Friday, June 03, 2005

Salafis talk on TV...

In an interesting development, a group of clerics from the Salafi trend (which is the most extreme trend of Islamic factions) visited Dr. Jafari in Baghdad to congratulate him on forming the new government. Although this might be late but it's still a good step when comes from Salafi groups.

The clerics said that they clarified to Jafari that their groups are trying hard to raise the voice of reason among the extreme mosque preachers and that they're leading an educational campaign to counteract the "takfiri" ideology (takfiri means considering anyone who disagrees with your view of religion an infidel).
They said that their campaign includes convincing people that using arms against American forces is useless and illogical for the huge difference in capabilities that makes it crazy to fight a superpower.

The clerics also voiced their concerns to Jafari about the intensified raids of the security forces in their regions and that they're not feeling "safe" because the majority of Iraqi forces are comprised of She'at Iraqis and those She'at members of the forces think that everyone with a beard is a terrorist.

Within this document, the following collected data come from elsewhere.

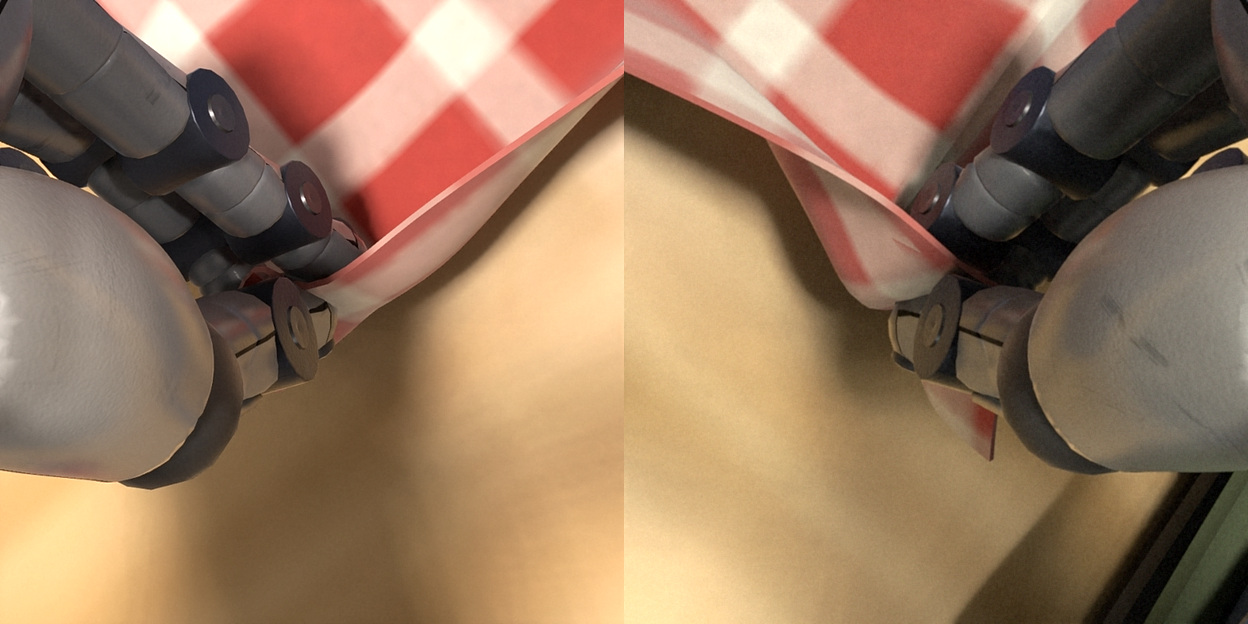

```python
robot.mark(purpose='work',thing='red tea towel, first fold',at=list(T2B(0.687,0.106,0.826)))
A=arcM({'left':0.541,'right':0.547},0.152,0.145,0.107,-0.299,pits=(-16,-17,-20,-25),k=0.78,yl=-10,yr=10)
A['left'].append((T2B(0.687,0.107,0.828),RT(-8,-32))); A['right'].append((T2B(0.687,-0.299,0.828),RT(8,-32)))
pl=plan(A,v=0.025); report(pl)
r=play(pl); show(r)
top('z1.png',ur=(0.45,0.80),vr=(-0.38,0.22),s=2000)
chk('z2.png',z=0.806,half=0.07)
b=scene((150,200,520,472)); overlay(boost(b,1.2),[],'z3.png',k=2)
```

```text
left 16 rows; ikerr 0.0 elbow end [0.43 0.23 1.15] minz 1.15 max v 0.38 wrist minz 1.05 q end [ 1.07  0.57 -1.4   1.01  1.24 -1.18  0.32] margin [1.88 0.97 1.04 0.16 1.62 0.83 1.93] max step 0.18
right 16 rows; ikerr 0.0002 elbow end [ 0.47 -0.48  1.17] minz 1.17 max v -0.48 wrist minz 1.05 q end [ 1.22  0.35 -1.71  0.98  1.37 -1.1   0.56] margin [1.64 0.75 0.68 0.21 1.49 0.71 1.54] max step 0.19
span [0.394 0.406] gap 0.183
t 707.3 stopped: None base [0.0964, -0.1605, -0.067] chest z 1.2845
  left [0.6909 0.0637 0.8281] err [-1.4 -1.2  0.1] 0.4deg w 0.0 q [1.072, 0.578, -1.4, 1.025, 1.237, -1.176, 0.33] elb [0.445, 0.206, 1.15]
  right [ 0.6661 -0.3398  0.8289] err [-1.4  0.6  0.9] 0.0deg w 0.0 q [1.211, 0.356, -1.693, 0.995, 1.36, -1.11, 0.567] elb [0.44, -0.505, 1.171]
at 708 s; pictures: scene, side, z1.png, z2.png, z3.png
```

And in a new experience for Al-Iraqia TV, they hosted three of those clerics in a talk show. The three men were Abu Manar (the manager of the Sunni properties in Tikrit) and Abu Safwa and Abu Al-Harith from the department of Sunni properties in Mosul.

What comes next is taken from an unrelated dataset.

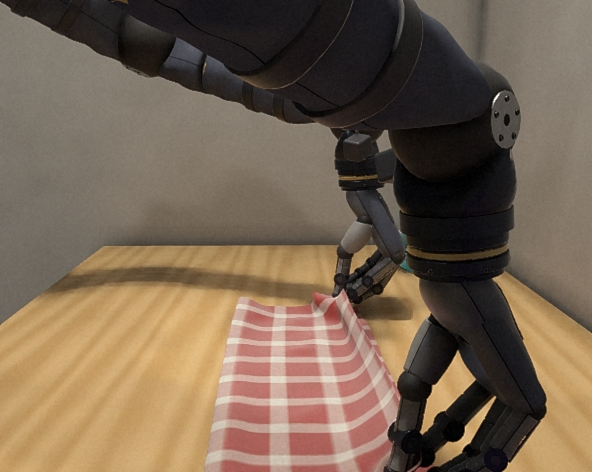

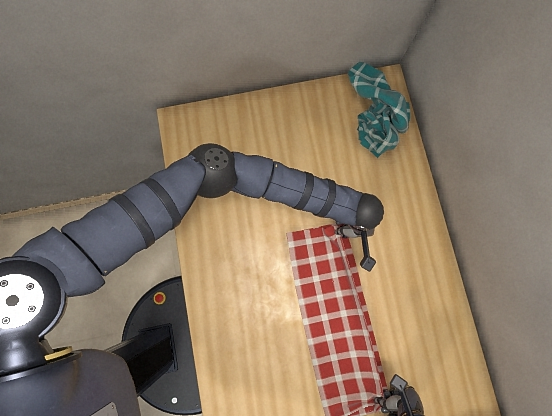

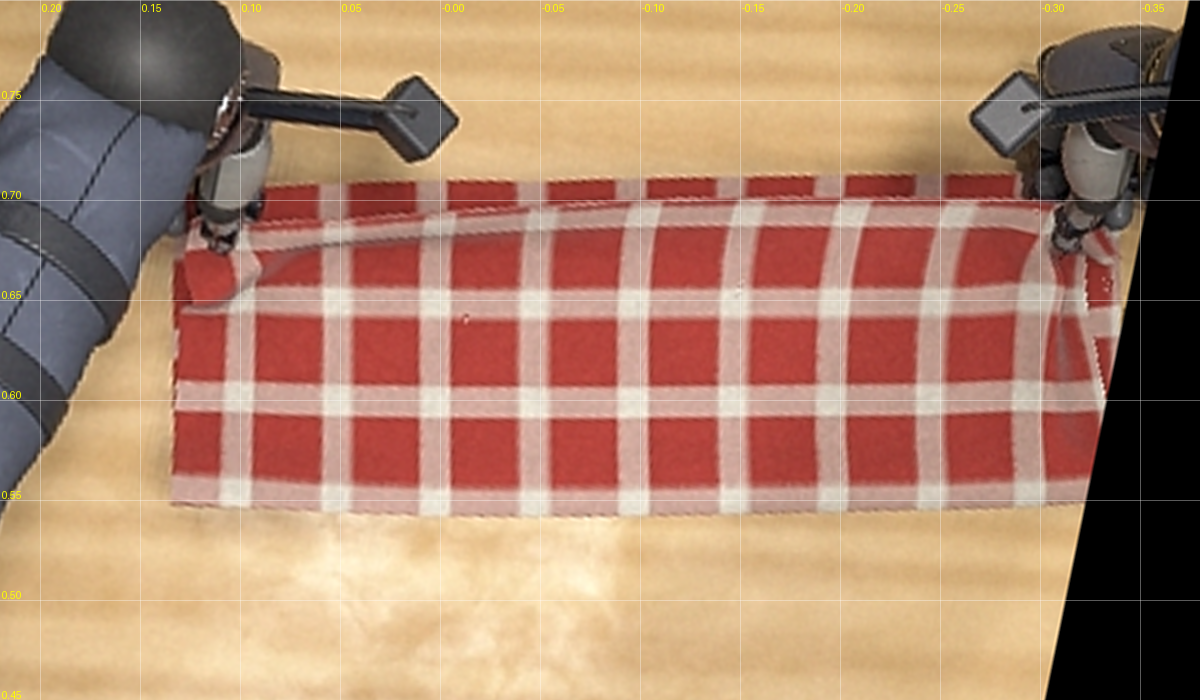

Everyone talked in the show with considerable frankness and openness and no phone calls were ignored. This in my opinion is pretty good in spite of the deep differences; transparency and addressing differences with such openness is a very good initiative and it comes instead of the dark mysterious statements that we can't verify their sources in many cases.

It was good to see that everyone tolerated criticism and most of the phone calls were trying to focus on one idea that is we are all Iraqis in the 1st place and we still have the desire to work as one hand.
The show was very interesting indeed.

Abu Manar said "people were looking at us with suspicion and a look of surprise was on their faces when the three of us were walking in Baghdad streets wearing our beards that clearly indicate that we're Salafis and it seems that people still think that everyone wearing a beard is a terrorist. This belief is in fact a result of the doings of "mufsidoon" and we disagree with such doings like killing people indiscriminately and attacking people with explosives. We're trying to tell the people that there are Salafis who are ready to work with the people against the terrorists".

Abu Manar gave an interesting example; he talked about his meeting with Abu Al-Walid who's the commander of the Wolf Brigade, the officer asked the cleric about the reason behind the relative stability of Tikrit when compared to Mosul and the people who attended the meeting answered that it's clerics like Abu Manar who continuously encourage people to stay away from violence that keep their city quiet.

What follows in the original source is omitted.